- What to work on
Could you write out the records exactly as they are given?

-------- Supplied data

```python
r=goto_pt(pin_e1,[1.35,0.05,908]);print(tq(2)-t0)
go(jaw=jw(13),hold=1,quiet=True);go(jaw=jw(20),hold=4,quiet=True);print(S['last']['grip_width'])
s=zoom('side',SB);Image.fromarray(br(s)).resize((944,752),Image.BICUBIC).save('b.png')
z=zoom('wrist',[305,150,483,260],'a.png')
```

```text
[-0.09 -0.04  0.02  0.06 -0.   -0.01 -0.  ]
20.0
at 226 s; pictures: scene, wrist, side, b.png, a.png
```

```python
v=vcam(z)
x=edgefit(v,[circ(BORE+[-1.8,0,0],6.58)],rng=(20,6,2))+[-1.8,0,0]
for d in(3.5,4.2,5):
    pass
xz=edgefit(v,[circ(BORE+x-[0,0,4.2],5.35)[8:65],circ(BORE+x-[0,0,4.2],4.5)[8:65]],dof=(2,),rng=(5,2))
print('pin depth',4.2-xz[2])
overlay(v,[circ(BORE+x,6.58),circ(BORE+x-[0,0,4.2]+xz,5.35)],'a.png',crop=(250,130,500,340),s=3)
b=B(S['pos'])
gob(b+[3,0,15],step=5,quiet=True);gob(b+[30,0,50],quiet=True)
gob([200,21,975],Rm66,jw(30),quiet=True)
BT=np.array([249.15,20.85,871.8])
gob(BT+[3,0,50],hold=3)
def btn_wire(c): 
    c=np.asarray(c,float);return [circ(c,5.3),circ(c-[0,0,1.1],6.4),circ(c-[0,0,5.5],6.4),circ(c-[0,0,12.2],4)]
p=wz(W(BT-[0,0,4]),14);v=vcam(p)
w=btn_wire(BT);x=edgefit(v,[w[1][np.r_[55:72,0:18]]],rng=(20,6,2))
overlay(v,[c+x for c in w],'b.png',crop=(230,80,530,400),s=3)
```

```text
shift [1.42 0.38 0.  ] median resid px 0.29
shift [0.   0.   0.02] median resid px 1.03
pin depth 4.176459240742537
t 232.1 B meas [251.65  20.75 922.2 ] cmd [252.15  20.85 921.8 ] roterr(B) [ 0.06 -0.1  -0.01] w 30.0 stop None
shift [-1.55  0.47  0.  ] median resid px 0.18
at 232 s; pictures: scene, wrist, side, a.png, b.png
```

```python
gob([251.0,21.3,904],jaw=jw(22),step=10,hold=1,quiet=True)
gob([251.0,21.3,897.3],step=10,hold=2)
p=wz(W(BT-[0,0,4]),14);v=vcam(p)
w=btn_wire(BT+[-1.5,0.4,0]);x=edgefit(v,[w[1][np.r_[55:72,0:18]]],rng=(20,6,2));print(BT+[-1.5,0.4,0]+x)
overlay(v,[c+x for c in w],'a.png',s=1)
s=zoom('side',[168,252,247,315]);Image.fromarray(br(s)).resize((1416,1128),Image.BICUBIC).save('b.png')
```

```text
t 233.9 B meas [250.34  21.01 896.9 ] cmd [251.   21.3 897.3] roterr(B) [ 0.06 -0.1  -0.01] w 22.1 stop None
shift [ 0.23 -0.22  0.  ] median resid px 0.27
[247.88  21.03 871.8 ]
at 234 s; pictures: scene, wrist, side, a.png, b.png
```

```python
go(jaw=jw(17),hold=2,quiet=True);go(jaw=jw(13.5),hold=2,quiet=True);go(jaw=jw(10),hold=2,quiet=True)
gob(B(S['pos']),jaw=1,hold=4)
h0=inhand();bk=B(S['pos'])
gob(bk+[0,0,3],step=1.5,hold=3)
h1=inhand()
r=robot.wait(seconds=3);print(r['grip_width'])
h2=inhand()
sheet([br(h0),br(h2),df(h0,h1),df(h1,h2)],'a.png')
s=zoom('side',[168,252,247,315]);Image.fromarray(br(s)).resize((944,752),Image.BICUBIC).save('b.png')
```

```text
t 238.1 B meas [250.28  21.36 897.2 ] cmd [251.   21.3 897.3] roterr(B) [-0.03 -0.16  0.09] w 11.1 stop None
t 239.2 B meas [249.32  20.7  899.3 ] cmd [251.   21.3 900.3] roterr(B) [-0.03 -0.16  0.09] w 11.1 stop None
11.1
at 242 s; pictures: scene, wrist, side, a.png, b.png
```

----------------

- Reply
```python
r=goto_pt(pin_e1,[1.35,0.05,908]);print(tq(2)-t0)
go(jaw=jw(13),hold=1,quiet=True);go(jaw=jw(20),hold=4,quiet=True);print(S['last']['grip_width'])
s=zoom('side',SB);Image.fromarray(br(s)).resize((944,752),Image.BICUBIC).save('b.png')
z=zoom('wrist',[305,150,483,260],'a.png')
```

```text
[-0.09 -0.04  0.02  0.06 -0.   -0.01 -0.  ]
20.0
at 226 s; pictures: scene, wrist, side, b.png, a.png
```

```python
v=vcam(z)
x=edgefit(v,[circ(BORE+[-1.8,0,0],6.58)],rng=(20,6,2))+[-1.8,0,0]
for d in(3.5,4.2,5):
    pass
xz=edgefit(v,[circ(BORE+x-[0,0,4.2],5.35)[8:65],circ(BORE+x-[0,0,4.2],4.5)[8:65]],dof=(2,),rng=(5,2))
print('pin depth',4.2-xz[2])
overlay(v,[circ(BORE+x,6.58),circ(BORE+x-[0,0,4.2]+xz,5.35)],'a.png',crop=(250,130,500,340),s=3)
b=B(S['pos'])
gob(b+[3,0,15],step=5,quiet=True);gob(b+[30,0,50],quiet=True)
gob([200,21,975],Rm66,jw(30),quiet=True)
BT=np.array([249.15,20.85,871.8])
gob(BT+[3,0,50],hold=3)
def btn_wire(c): 
    c=np.asarray(c,float);return [circ(c,5.3),circ(c-[0,0,1.1],6.4),circ(c-[0,0,5.5],6.4),circ(c-[0,0,12.2],4)]
p=wz(W(BT-[0,0,4]),14);v=vcam(p)
w=btn_wire(BT);x=edgefit(v,[w[1][np.r_[55:72,0:18]]],rng=(20,6,2))
overlay(v,[c+x for c in w],'b.png',crop=(230,80,530,400),s=3)
```

```text
shift [1.42 0.38 0.  ] median resid px 0.29
shift [0.   0.   0.02] median resid px 1.03
pin depth 4.176459240742537
t 232.1 B meas [251.65  20.75 922.2 ] cmd [252.15  20.85 921.8 ] roterr(B) [ 0.06 -0.1  -0.01] w 30.0 stop None
shift [-1.55  0.47  0.  ] median resid px 0.18
at 232 s; pictures: scene, wrist, side, a.png, b.png
```

```python
gob([251.0,21.3,904],jaw=jw(22),step=10,hold=1,quiet=True)
gob([251.0,21.3,897.3],step=10,hold=2)
p=wz(W(BT-[0,0,4]),14);v=vcam(p)
w=btn_wire(BT+[-1.5,0.4,0]);x=edgefit(v,[w[1][np.r_[55:72,0:18]]],rng=(20,6,2));print(BT+[-1.5,0.4,0]+x)
overlay(v,[c+x for c in w],'a.png',s=1)
s=zoom('side',[168,252,247,315]);Image.fromarray(br(s)).resize((1416,1128),Image.BICUBIC).save('b.png')
```

```text
t 233.9 B meas [250.34  21.01 896.9 ] cmd [251.   21.3 897.3] roterr(B) [ 0.06 -0.1  -0.01] w 22.1 stop None
shift [ 0.23 -0.22  0.  ] median resid px 0.27
[247.88  21.03 871.8 ]
at 234 s; pictures: scene, wrist, side, a.png, b.png
```

```python
go(jaw=jw(17),hold=2,quiet=True);go(jaw=jw(13.5),hold=2,quiet=True);go(jaw=jw(10),hold=2,quiet=True)
gob(B(S['pos']),jaw=1,hold=4)
h0=inhand();bk=B(S['pos'])
gob(bk+[0,0,3],step=1.5,hold=3)
h1=inhand()
r=robot.wait(seconds=3);print(r['grip_width'])
h2=inhand()
sheet([br(h0),br(h2),df(h0,h1),df(h1,h2)],'a.png')
s=zoom('side',[168,252,247,315]);Image.fromarray(br(s)).resize((944,752),Image.BICUBIC).save('b.png')
```

```text
t 238.1 B meas [250.28  21.36 897.2 ] cmd [251.   21.3 897.3] roterr(B) [-0.03 -0.16  0.09] w 11.1 stop None
t 239.2 B meas [249.32  20.7  899.3 ] cmd [251.   21.3 900.3] roterr(B) [-0.03 -0.16  0.09] w 11.1 stop None
11.1
at 242 s; pictures: scene, wrist, side, a.png, b.png
```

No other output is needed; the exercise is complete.